Рис. 2.1 Костяная флейта, найденная в 2008 году Николасом Конрадом и его сотрудниками из Тюбингенского университета во время раскопок в пещере Холе-Фельс в Швабском Альбе. Считается, что возраст инструмента составляет сорок тысяч лет (изображение: Х. Дженсен/ Тюбингенский университет).

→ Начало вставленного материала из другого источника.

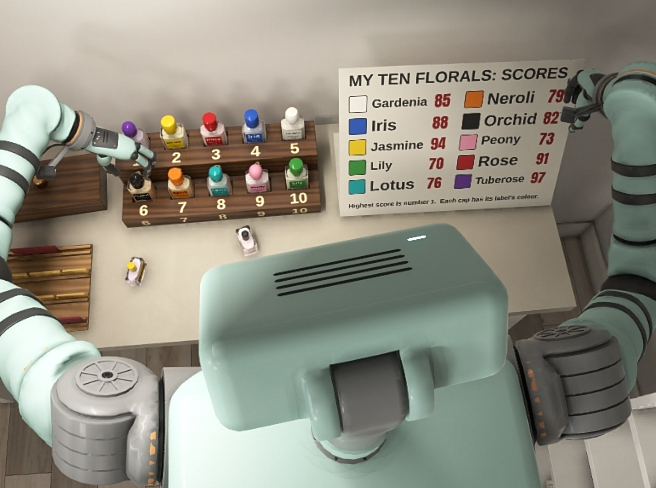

Иными словами, Дарвин рассматривал музицирование как развитый навык без очевидной адаптивной цели. Однако ему были знакомы и другие, судя по всему, бесполезные адаптации, и он верил, что эволюционная теория может их объяснить. Дарвин полагал, что музыка не имеет ничего общего с естественным отбором («выживает сильнейший»), но может рассматриваться в рамках его параллельной концепции о половом отборе, согласно которой организм получает репродуктивное преимущество не за счет долгой жизни, а за счет успеха в спаривании. Дарвин полагал, что музыка наших предков была формой демонстрации себя и своих способностей, в точности как у животных, которые в сезон спаривания «поют» и «танцуют». Эта гипотеза согласуется с фактом, что музыка не только не имела «непосредственной ценности», но, вероятно, была анти-адаптивной: чтобы обучиться игре на инструменте и исполнять на нем музыку, необходимо время, которое древние люди или гоминиды могли потратить более продуктивно, занимаясь охотой или собирательством. Но все усилия окупятся с лихвой, если музыкальные навыки сделают самца привлекательнее (мы можем предполагать здесь самца, потому что в мире животных демонстрации, преследующие сексуальную цель, свойственны именно мужскому полу). Кстати говоря, почему способность исполнять музыку в принципе считается сексуальной? Возможно, потому что она позволяет проявить координацию, решительность, хороший слух и, наверное, выносливость (в некоторых культурах практикуют очень длительные музыкальные ритуалы), а данные качества самка скорее всего захочет увидеть в своем потомстве. В этом отношении музыка сопоставима с павлиньим хвостом: изысканное и вместе с тем бесполезное, даже создающее препятствия, украшение, без которого не расскажешь о «хороших генах». Основоположник американской поведенческой нейронауки Норман Гешвинд был уверен, что музыкальные способности прогнозируют репродуктивный успех мужчины, поскольку обе способности (считал он) берут начало от высокого уровня тестостерона. Хотя эта гипотеза появилась прежде, чем стало известно о связи анатомии мозга и музыкальности (хотя мы все еще знаем о ней ничтожно мало, как вы вскоре убедитесь), ее иногда вспоминают и сегодня в качестве поддержки теории Дарвина о происхождении музыки в рамках концепции полового отбора.
5
Какое счастье, что мы перестали быть частью культуры, которая дала право одному из первых философов музыки Эдуарду Ганслику в 1891 году заявить следующее: аборигены островов австралийского Южного Моря «гремят деревянными палками и кусочками металла под аккомпанемент душераздирающих воплей» и получается «совершенно немузыкально».